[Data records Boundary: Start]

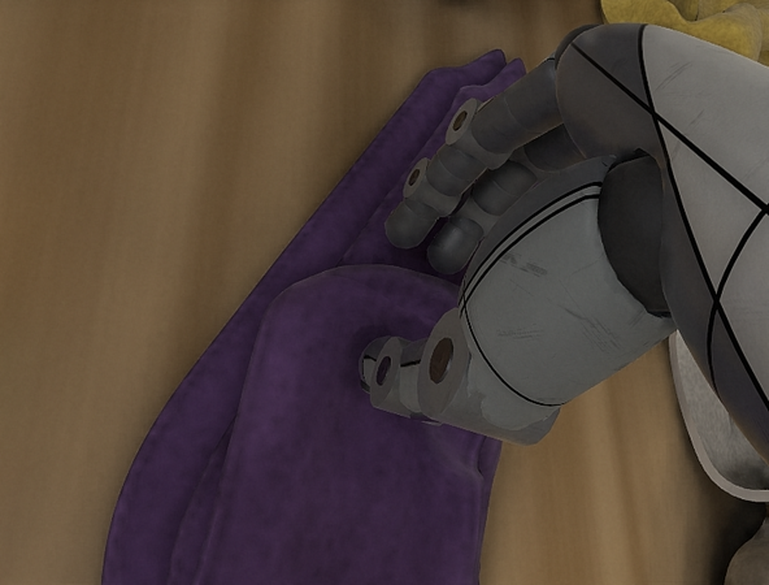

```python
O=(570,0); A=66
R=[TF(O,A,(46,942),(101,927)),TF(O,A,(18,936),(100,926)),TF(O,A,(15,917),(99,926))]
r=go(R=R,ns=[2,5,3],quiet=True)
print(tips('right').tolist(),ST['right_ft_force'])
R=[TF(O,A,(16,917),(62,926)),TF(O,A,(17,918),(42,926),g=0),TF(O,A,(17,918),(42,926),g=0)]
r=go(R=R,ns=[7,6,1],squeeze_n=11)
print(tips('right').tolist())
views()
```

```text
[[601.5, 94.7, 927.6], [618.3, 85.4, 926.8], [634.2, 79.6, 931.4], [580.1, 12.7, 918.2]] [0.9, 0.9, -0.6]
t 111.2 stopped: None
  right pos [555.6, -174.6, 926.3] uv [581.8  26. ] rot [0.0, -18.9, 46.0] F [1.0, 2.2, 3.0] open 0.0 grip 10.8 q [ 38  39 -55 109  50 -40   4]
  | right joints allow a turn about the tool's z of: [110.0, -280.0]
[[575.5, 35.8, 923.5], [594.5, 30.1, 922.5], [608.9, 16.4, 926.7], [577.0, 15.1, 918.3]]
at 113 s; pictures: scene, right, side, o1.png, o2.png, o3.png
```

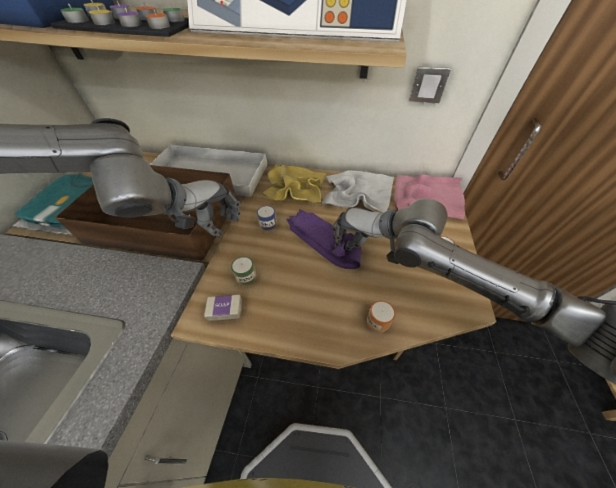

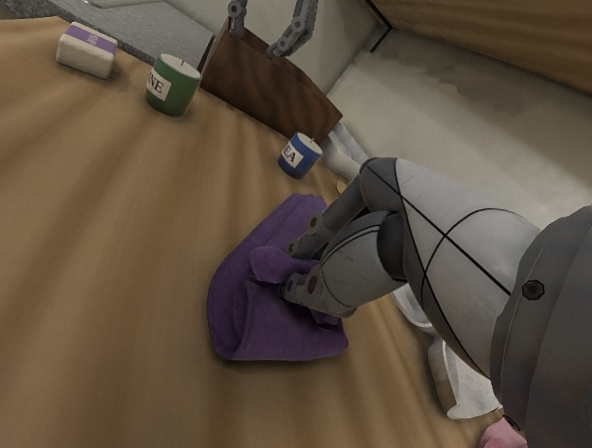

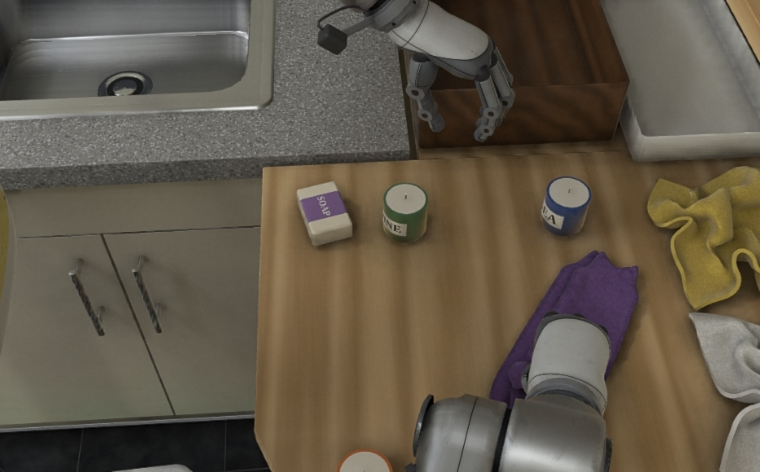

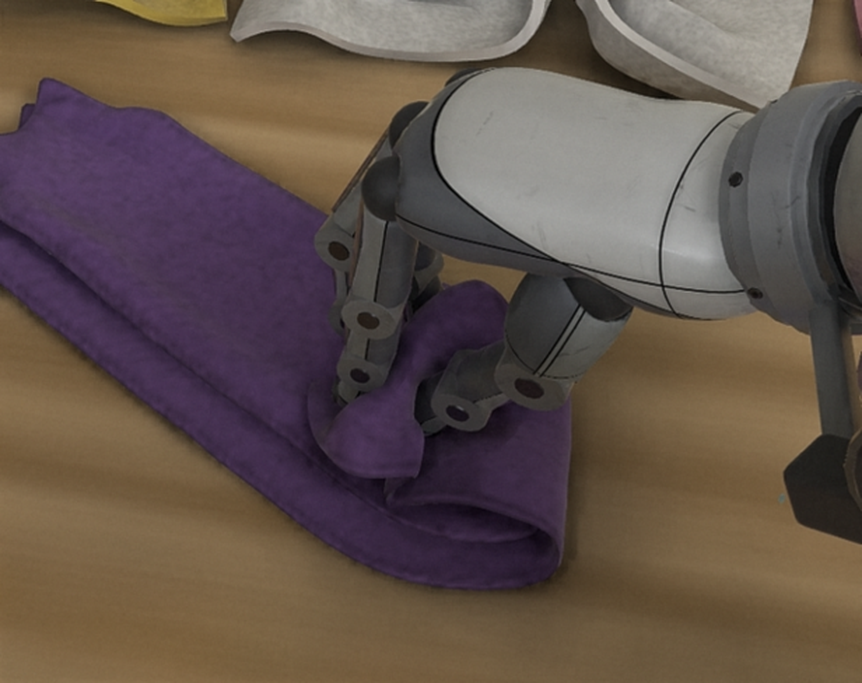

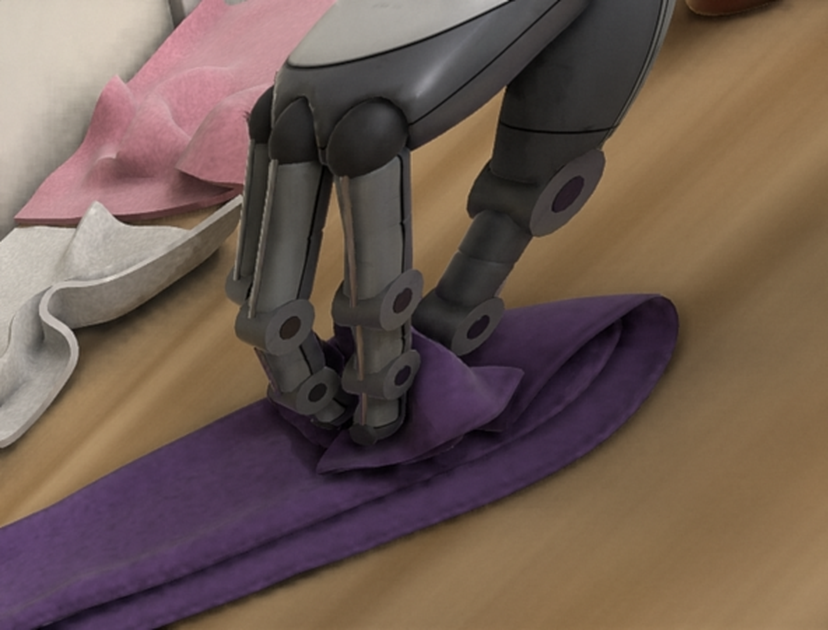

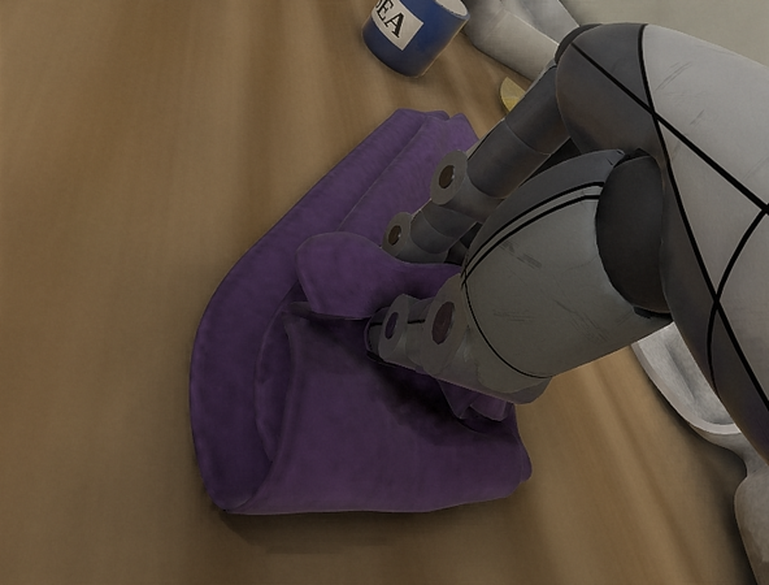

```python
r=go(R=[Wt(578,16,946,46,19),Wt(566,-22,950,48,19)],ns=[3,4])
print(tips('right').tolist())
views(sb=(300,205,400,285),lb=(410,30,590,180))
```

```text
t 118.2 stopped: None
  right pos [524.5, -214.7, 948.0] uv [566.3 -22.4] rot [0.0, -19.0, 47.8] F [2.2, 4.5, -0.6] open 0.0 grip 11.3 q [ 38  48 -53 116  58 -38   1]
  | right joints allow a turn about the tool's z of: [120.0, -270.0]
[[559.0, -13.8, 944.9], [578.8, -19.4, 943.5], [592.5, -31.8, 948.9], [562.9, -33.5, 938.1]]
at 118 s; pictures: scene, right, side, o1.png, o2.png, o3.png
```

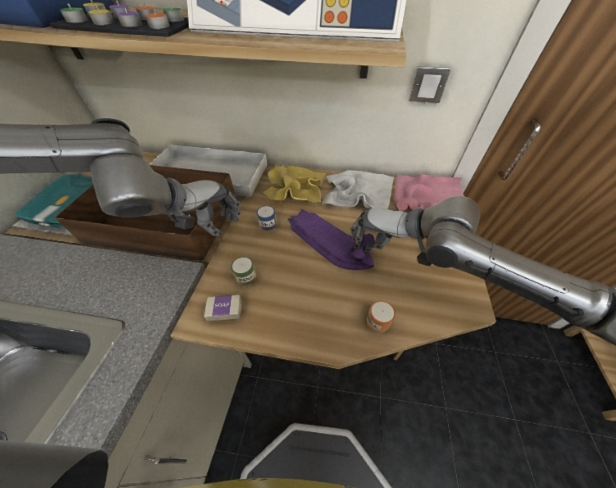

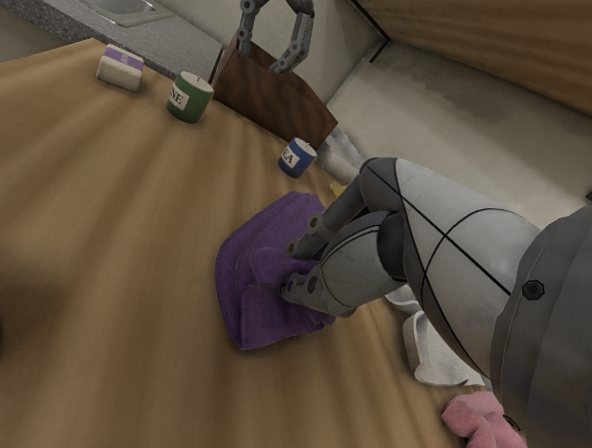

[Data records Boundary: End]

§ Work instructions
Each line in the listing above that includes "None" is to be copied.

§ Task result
t 111.2 stopped: None
t 118.2 stopped: None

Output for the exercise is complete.